It’s only since I’ve been in my thirties that I’ve been comfortable identifying as an atheist. Black atheists are definitely a double minority, and other Black folks often assume I’m Christian just because, well, I’m Black. I remember starting a new job at a Black publication and two colleagues were gossiping about someone “not believing in Jesus.” They were exasperated, and I got the message: Being non-Christian or simply “spiritual” was just as negative as being an atheist. Up until then, saying I was “spiritual” was the lazy way of dodging the religion question without coming across as a full-on heathen. Now I appreciate dancing to my own drum beat.
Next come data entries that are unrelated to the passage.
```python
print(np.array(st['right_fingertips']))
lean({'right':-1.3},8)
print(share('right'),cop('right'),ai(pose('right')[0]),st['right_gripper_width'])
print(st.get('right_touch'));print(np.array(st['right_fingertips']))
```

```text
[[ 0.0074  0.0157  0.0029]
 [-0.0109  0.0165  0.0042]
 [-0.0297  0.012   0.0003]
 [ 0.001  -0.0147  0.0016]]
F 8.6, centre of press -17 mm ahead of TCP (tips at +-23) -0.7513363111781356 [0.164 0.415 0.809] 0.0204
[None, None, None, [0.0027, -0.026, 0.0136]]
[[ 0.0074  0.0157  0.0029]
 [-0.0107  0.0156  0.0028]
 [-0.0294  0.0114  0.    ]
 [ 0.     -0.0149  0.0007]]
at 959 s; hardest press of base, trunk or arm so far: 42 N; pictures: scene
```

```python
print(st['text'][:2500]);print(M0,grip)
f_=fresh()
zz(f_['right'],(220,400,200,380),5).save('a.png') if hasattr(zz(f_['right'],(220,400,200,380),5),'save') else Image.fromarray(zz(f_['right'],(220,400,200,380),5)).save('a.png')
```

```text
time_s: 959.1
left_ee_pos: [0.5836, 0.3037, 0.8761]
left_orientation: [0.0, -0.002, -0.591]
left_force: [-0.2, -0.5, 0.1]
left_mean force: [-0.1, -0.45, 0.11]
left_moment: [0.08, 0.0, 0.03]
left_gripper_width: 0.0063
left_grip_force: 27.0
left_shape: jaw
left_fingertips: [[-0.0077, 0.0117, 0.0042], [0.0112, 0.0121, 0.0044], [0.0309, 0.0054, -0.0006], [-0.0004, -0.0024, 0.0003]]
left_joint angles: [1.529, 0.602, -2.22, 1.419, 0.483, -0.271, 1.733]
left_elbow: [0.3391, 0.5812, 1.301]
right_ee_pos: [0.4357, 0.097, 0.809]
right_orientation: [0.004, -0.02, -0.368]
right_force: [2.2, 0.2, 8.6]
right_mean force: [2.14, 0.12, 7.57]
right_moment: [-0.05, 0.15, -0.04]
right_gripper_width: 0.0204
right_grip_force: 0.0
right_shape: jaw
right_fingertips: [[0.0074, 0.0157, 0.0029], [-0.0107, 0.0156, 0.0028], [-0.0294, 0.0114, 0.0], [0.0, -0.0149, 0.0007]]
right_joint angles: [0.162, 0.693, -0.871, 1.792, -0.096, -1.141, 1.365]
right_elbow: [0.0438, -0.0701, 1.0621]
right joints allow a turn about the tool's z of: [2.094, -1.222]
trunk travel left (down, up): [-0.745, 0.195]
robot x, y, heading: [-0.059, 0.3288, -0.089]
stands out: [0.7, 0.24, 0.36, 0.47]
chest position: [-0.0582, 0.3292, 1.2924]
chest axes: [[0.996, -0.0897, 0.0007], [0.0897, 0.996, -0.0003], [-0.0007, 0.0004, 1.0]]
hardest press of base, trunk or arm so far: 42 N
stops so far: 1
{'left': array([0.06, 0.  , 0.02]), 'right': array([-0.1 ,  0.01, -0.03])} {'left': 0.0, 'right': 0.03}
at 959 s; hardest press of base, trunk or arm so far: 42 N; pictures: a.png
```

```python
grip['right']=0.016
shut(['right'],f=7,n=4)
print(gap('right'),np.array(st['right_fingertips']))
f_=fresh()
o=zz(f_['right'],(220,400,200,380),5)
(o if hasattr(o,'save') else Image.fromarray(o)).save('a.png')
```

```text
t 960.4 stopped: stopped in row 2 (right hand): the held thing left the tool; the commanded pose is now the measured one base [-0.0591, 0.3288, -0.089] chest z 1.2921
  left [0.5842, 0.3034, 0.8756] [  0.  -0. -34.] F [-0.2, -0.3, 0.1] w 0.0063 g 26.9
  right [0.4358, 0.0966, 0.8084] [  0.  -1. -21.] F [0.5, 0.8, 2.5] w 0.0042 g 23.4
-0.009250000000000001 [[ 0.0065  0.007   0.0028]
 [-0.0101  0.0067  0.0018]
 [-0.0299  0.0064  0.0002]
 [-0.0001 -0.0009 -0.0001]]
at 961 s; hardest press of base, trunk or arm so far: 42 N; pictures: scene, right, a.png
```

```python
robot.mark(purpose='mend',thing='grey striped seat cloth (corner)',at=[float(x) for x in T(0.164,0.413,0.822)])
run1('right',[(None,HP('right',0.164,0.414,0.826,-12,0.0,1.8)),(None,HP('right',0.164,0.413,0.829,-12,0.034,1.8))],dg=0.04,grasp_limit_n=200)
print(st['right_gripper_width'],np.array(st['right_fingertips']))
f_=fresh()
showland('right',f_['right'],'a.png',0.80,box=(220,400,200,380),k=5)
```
I’ve also had the experience in which a white coworker with racist leanings thought my atheism was an attempt at being cool. I hadn’t thought more about it beyond saying, “I don’t believe in God.” She compiled a weekly feature about what the editorial staff was reading and one week I told her my book was Christopher Hitchens’s God Is Not Great, to which she replied that I read a lot of books about atheism. (This was only the second one she knew about.) I responded by pointing out that she was a self-proclaimed bra-shunning feminist who, you guessed it, often read books about feminism or written by feminists because she’s interested. I guess even she couldn’t fathom a Black person truly being an atheist, but then again I don’t think she contemplated Black folks much beyond her apparent fear.

I’m proud of the journey I’ve made in life so far, even if having faith would make finding dates easier. I now believe in things I’ve witnessed or have been proven with empirical evidence and science, and a belief in a higher power doesn’t vibe with that. I believe morality isn’t a luxury solely possessed by believers. I would argue that the righteous atheist is the most moral because we don’t have “the devil made me do it” as an excuse to sin. I believe the power is within us, as humans, to affect change in our environment. However, I’m not above calling on my ancestors for guidance and help. They’ve proven their love for me, and energy doesn’t die.